After we finished repairing the machineguns and Bren guns and giving training to the Gadang troops, we returned to Chamdo. Soon Dapön Muja of the Gadang regiment sent a messenger with a request to send Naljor and me over [to his camp] to repair their damaged Lewis guns. We both rode off to Yutsokha to meet him. He received us warmly and gave us food and drink, and arranged a tent for us. The next day, he sent the damaged machineguns to us. We checked them and found their rewind springs had been damaged, so we put in new ones and made them workable.  After that, we requested him to permit us to return to Chamdo immediately, but he told us that since we had come, we could take rest there for two or three days.  One day, not long after that, news came that the Chinese forces had arrived at Sibda and Yutsokha. He immediately began to make defense preparations.  At that time, we three lieutenants—Lhawang-la, Monlam-la and I—voluntarily took one hundred cavalry troops and proceeded to Sibda. We arrived there just before dawn. We immediately attacked the Chinese position and fought the whole day, pushing them back.  The Chinese were badly defeated and they finally fled. The next day, with the help of the local people, we dumped their dead bodies into the river.  People said that there were about 200 dead bodies. We got around 37 guns from them.  In those times, only some Chinese troops had guns. The local people were happy with us and thanked us for saving their lives. Then, we made our way back to Yutsokha.

      At the same time of the Denkok battle, the Tibetan force defending Gotö lost ground and retreated to Yutso, where they joined the Tibetan force deployed in that area. They positioned themselves to block the Chinese advance on the mountain pass and main road at Sumdo, and lay in wait to attack the Chinese. At first, a detachment of 100 Chinese cavalry came following that road. Our forces fired on them fiercely, killing all of them on the spot. Many infantry troops continually came through that road. The Gadang regiment troops and local militias attacked them. Having suffered a bad defeat, the Chinese retreated to a distance of one day’s march.
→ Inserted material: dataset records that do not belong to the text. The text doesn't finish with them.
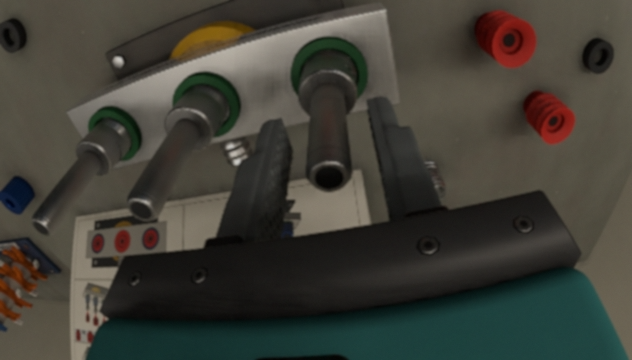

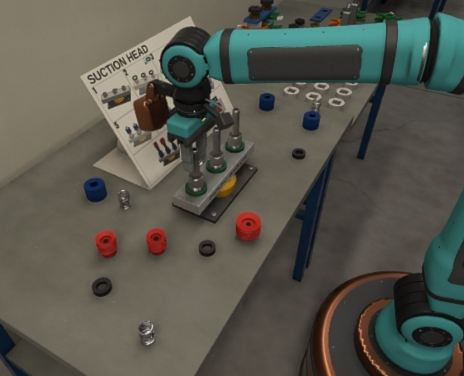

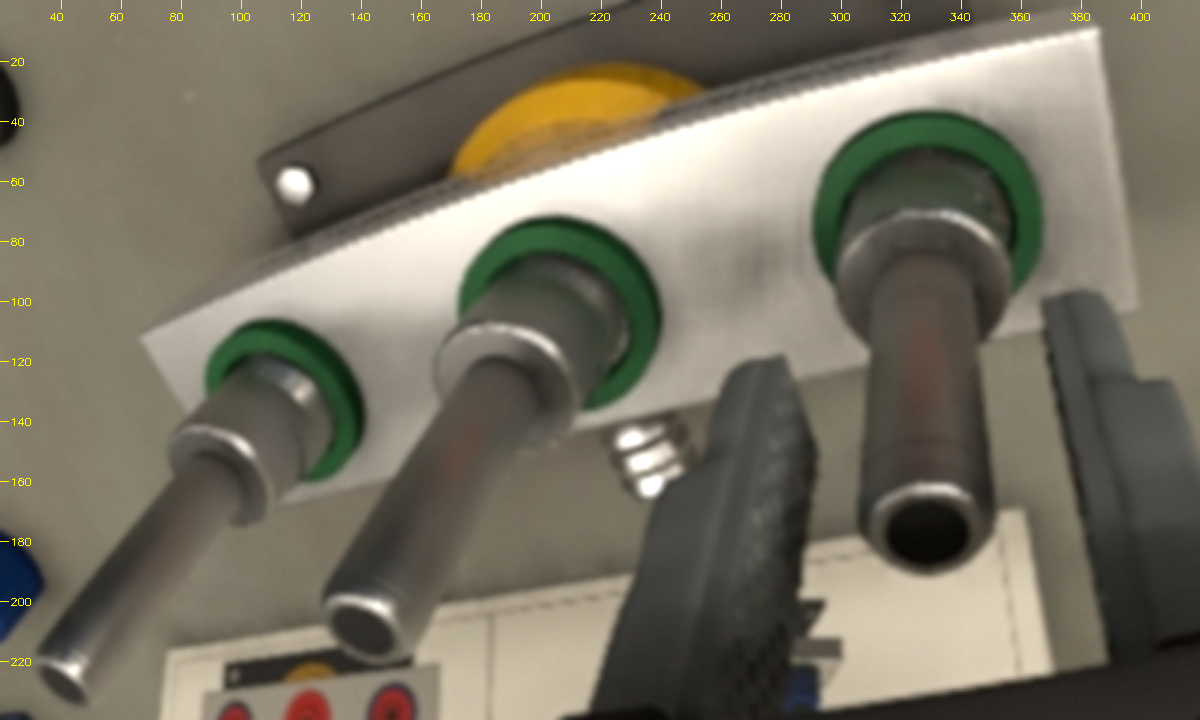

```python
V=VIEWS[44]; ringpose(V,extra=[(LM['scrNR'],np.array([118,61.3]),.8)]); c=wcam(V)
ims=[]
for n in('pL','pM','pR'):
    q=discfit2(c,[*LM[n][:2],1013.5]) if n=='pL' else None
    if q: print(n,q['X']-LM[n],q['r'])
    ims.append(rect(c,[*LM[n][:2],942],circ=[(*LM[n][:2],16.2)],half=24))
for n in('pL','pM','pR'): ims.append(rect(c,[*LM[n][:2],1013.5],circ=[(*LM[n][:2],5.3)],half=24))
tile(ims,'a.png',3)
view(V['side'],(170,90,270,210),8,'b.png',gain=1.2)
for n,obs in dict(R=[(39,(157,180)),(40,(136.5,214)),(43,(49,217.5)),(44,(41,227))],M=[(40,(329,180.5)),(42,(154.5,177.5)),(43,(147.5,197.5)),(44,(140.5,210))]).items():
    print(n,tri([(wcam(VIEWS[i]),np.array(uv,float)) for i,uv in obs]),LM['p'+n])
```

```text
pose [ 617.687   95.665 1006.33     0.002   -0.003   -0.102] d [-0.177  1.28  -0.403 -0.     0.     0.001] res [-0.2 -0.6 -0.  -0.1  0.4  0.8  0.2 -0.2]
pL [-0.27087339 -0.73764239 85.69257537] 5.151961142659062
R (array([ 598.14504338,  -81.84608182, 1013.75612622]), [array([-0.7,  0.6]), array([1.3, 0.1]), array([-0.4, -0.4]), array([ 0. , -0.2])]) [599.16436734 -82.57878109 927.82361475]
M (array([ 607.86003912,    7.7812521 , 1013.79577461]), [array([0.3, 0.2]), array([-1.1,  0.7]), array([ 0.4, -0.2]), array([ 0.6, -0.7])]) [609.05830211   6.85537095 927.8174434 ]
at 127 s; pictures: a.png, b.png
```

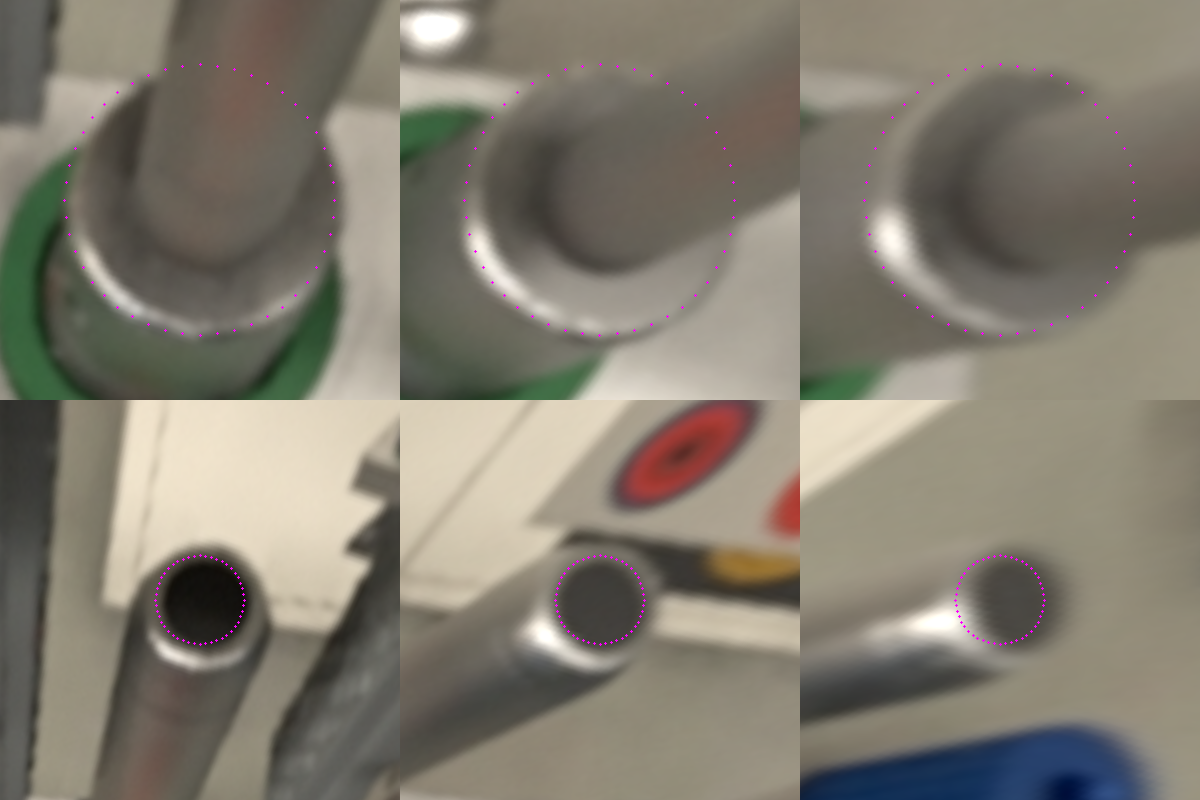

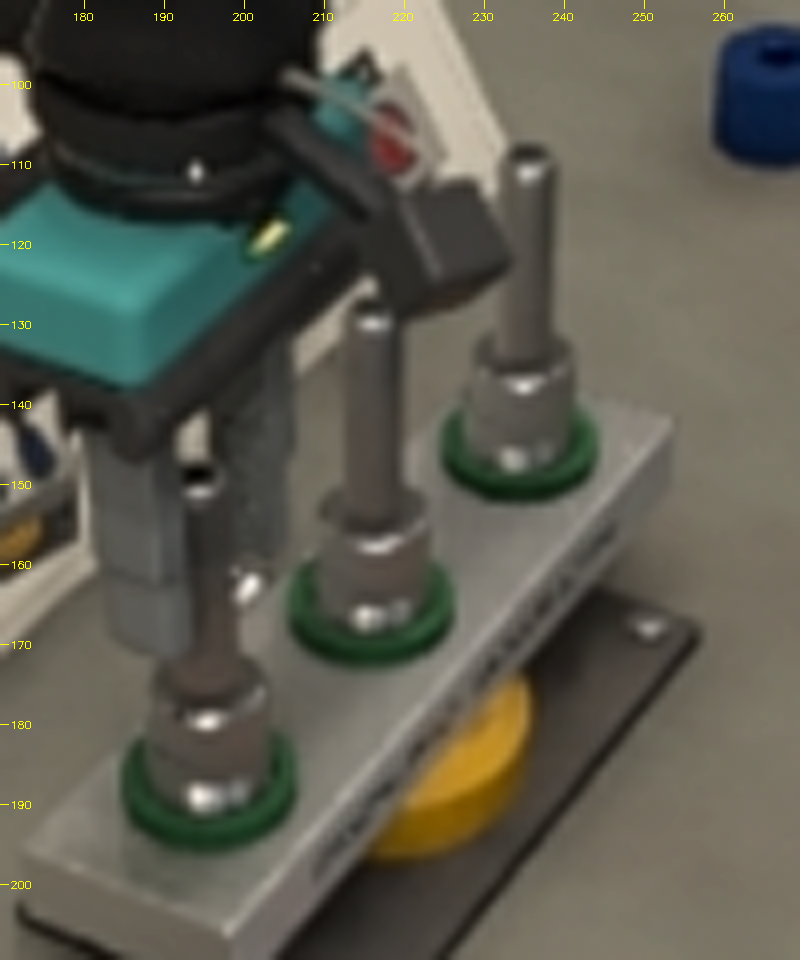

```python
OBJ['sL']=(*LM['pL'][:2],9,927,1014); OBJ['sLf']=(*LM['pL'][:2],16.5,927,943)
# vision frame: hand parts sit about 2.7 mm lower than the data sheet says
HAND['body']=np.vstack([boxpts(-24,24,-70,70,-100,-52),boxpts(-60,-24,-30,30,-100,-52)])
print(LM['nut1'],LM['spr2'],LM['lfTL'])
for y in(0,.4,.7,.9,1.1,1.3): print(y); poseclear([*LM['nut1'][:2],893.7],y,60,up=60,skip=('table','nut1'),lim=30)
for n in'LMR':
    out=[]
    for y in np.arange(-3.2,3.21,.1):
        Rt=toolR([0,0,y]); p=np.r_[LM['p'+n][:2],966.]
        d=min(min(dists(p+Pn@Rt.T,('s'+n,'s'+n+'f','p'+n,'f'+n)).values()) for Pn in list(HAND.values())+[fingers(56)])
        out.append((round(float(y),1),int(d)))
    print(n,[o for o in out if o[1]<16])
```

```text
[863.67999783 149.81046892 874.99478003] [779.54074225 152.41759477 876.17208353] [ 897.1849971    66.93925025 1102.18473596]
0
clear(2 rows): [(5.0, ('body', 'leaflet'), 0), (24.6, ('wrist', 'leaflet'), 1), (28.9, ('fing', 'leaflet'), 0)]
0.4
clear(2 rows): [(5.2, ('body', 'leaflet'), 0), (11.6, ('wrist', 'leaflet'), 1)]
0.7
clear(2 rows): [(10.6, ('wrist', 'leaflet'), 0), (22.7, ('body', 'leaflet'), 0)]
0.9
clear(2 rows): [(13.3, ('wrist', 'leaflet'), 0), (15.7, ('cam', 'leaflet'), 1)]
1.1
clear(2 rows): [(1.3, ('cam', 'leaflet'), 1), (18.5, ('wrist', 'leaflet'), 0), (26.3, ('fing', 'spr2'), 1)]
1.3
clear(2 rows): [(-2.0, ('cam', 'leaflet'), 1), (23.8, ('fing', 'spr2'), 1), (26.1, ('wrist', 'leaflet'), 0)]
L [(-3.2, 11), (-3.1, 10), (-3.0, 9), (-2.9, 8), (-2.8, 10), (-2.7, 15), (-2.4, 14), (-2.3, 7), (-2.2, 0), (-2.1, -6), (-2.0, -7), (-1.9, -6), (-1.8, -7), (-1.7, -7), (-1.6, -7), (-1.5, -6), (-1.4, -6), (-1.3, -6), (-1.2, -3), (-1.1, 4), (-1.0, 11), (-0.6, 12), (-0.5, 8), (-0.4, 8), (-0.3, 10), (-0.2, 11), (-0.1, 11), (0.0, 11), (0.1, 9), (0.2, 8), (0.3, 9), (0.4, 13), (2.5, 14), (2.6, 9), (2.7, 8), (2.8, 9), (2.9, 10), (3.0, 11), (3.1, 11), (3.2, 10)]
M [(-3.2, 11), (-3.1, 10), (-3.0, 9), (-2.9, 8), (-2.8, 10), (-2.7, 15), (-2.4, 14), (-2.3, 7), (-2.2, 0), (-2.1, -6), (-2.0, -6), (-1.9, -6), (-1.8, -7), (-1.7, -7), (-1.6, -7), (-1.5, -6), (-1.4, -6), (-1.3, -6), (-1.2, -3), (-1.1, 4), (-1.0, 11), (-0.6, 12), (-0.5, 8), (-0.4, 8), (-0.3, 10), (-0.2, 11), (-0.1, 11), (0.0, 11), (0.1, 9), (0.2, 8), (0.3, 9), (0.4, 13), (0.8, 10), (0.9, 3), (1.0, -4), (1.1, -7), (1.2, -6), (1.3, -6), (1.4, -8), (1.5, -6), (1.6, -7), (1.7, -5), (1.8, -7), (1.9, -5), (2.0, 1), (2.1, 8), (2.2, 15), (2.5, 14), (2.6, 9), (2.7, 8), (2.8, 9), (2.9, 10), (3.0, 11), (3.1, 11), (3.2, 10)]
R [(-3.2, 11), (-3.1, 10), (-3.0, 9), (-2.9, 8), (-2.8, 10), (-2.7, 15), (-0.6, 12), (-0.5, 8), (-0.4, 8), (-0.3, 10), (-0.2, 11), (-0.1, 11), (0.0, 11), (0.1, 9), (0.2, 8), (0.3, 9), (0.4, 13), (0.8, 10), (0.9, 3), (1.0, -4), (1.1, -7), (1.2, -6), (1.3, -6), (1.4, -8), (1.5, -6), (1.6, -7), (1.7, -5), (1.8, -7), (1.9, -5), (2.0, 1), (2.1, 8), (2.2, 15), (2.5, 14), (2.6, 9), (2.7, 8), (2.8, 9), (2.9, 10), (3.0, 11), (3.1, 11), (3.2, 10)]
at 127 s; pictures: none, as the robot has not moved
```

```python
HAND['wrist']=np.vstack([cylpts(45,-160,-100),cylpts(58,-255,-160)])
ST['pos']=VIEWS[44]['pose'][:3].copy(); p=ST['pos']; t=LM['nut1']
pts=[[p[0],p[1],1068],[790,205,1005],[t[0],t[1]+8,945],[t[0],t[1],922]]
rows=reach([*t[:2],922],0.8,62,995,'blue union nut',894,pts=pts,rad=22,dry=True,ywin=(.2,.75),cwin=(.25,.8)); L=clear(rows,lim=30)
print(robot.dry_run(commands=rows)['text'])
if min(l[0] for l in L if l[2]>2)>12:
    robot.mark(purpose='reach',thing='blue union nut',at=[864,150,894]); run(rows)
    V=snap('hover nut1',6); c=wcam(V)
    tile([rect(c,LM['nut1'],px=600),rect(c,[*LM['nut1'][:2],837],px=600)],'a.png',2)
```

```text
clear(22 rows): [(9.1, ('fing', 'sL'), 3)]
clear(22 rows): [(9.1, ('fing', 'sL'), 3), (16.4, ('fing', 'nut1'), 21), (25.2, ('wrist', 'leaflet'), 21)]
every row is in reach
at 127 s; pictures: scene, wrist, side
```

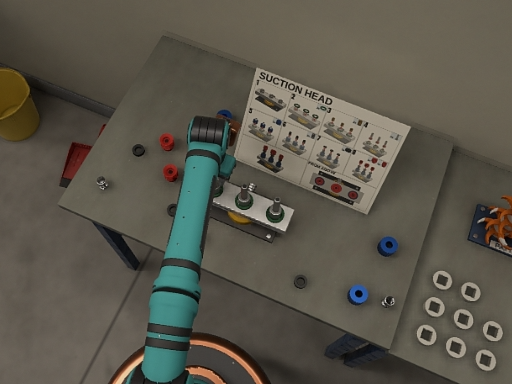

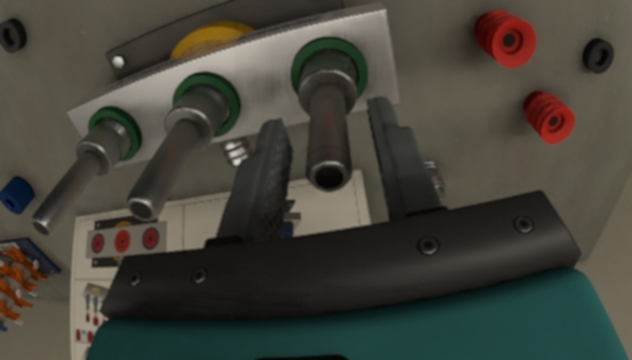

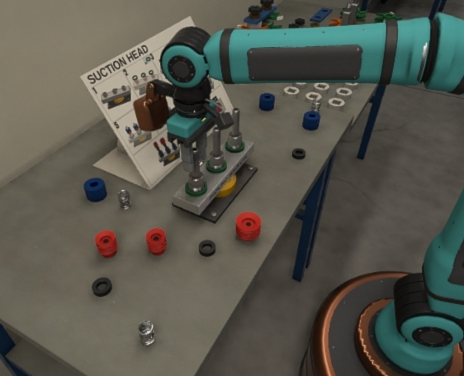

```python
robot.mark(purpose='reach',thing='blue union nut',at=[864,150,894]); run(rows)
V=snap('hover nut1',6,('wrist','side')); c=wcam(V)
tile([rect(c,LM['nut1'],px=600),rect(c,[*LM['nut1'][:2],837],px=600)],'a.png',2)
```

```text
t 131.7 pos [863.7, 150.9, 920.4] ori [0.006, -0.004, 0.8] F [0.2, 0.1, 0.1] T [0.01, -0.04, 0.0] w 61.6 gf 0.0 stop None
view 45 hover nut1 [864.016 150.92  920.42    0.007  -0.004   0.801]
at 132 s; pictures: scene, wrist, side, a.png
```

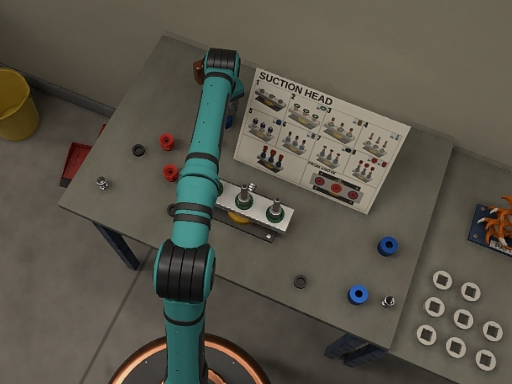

Ten Tibetan officers and soldiers were either killed or wounded in that fight.  No fighting took place for a few days after that, as if the two sides had agreed on a ceasefire.  The Chinese dead were dumped into the river, and weapons seized from the Chinese during the previous battle were dispatched to the Governor under the escort of the lieutenant and the section leader of the Gadang regiment with their soldiers. At that time, we  requested the Gadang Dapön (brigadier) to allow us to return to Chamdo. 

      When we got to Chamdo, the handover to the new Governor had just taken place, and parties went on for several days.  At that time, messengers came in one after another from all over, all of them in haste, which was not a good sign. And at that point,  Lhalu and his retinue hurriedly left Chamdo. 
 
     In his report on the above events, archived at the Department of Security of the Tibetan Government-in-Exile, Rinchen, a former member of the Gadang regiment, recalls:  
During the Tibetan resistance against the Chinese advance on the mountain northeast of Sibda monastery, under the command of Gyapön (captain) Ogma-la of the Gadang regiment, Namgyal Puntsok and Khabong Migmar Dhondup lost their lives.  They were said to have killed many Chinese soldiers. However, overwhelmed by the large Chinese force, the Tibetan force retreated to Yutsokha, where they joined the Shigatse force and the local militias, and again put up a combined fight against the Chinese for several days. I do not remember how many  Chinese and Tibetan soldiers were killed or wounded in that battle. However, due to a shortage of shells and ammunition, and uncertainty of supplies from Chamdo in time, we were put in a tremendously difficult position and were compelled to pull back to a distance of two days’ march.  When we reached a valley between two passes at Dola-do, 30 yaks loads of shells and bullets arrived from Chamdo. We again made barricades at Sumdo on the pass, and made preparations to hold our position there.   Next morning, more than 100 Chinese cavalry with packhorses appeared from the east As soon as they arrived just below our position, we fired on them from both sides, killing all except for a few who managed to escape. The next day, just after midday, through, a large detachment of Chinese infantry approached our position along the same road and started pounding us with cannonfire. We retaliated with all our force, and the fighting lasted for almost two days.  Some of our troops and officers, including Badungwa Lobsang, Sherab Yeshe and Sa-ngenpa Alo were killed or wounded, but because we had good defense positions and barricades, we did not suffer many casualties. Many of our horses were killed or wounded however.  It became well known in that area that many Chinese soldiers were killed or wounded, and everyone saw the special treatment given to the body of a Chinese commander, carried away on a stretcher. All the weapons seized from the Chinese were loaded on horses and dispatched to the Governor, escorted by Nyugshi Anan Dawa of the Gadang regiment and Rupa Tsingdor.  Most of the bodies of the Chinese soldiers were thrown into the river and the rest were buried in pine needles. 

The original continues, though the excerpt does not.